When I first walked into my computer science classes one of the things that struck me was how predominantly male the classes were. In my introductory classes, we started with 25 -30 people and maybe 3-5 were female. By the end of the semester often a third to half the class had dropped and only myself and maybe one other woman remained.
Girl Develop It
I found myself going to the local Girl Develop It meetup group for moral support. They were amazing. I doubt they always appreciated me turning up and complaining about how I was the only woman in my classes, how I had instructors saying really weird stuff that showed their low expectations for a not twenty-year old woman in their class, etc. However, despite what they might have thought of me, the local Girl Develop It group was fantastic to me and I highly recommend to any woman thinking of getting into computer science they check out their local group.

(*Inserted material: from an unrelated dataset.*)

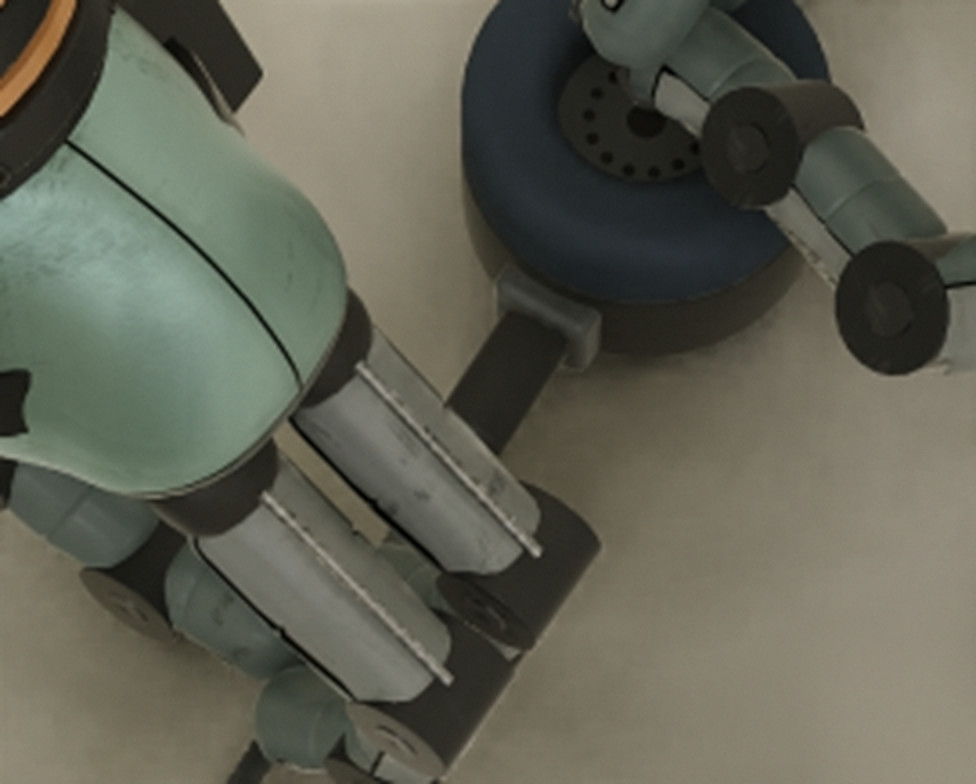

I have worked most of my life in settings that employed predominantly women. I am going to say the obvious, guys operate differently. There is a good deal of chest thumping and competitiveness. Just like guys won’t often ask for directions, guys won’t say when they cannot do something or don’t know something.
I have helped male classmates with homework and take home exams, only to have them pull hierarchy stuff the next week. I have watched guys who did not know how to approach a programming problem never ask a single question and crash and burn as a result. It kind of boggles my mind. I also have more than once had a male classmate tell me that he was glad I was in the class and asked questions because he had not understood the material either.
Swallowing the Ocean
Learning about computers, computer science and programming has been like swallowing the ocean. It is hard to compartmentalize. When you start learning about one thing it is tied to other things which are tied to other things. The result is that one google search can lead to 20 open windows on 6 different topics.
Learning computer science and programming is simply not linear. It involves learning to think abstractly on multiple layers. You cannot just copy and paste code. That will bite you in the butt eventually because if you cannot understand how the code interacts with other code, errors will arise that are hard to fix. Learning to code and learning computer science takes persistence, time, practice, and being willing to take on challenges. It can be seen as a big risk.
Often in computer science fellow students and co-workers are very bright, there is competitiveness, and taking these risks is scarier than it needs to be. No one wants their intelligence and ability to learn to have a negative light cast on it. No one wants to be found wanting. Most of this is poppy-cock that is not worth getting caught up in. I know this from experience and have seen it. Still, it is hard to stay the course and remind myself of this. Learning computer science for me has meant continually re-committing myself, brushing away doubts about my abilities and intelligence, and just putting one foot in front of the other despite set backs (a B in relational databases and watching co-workers assigned to projects while I keep working on training material most recently).
I still have about 50- 60 credit hours to complete to obtain my bachelors degree in computer engineering. I have 3 more classes to complete and I will have completed my associates degree in Java programming. It has been hard. But is anything worth doing ever easy?
And now I have a new book titled “Java EE Design Patterns” by Murat Yener and Alex Theedom to read. For fun. More on another day.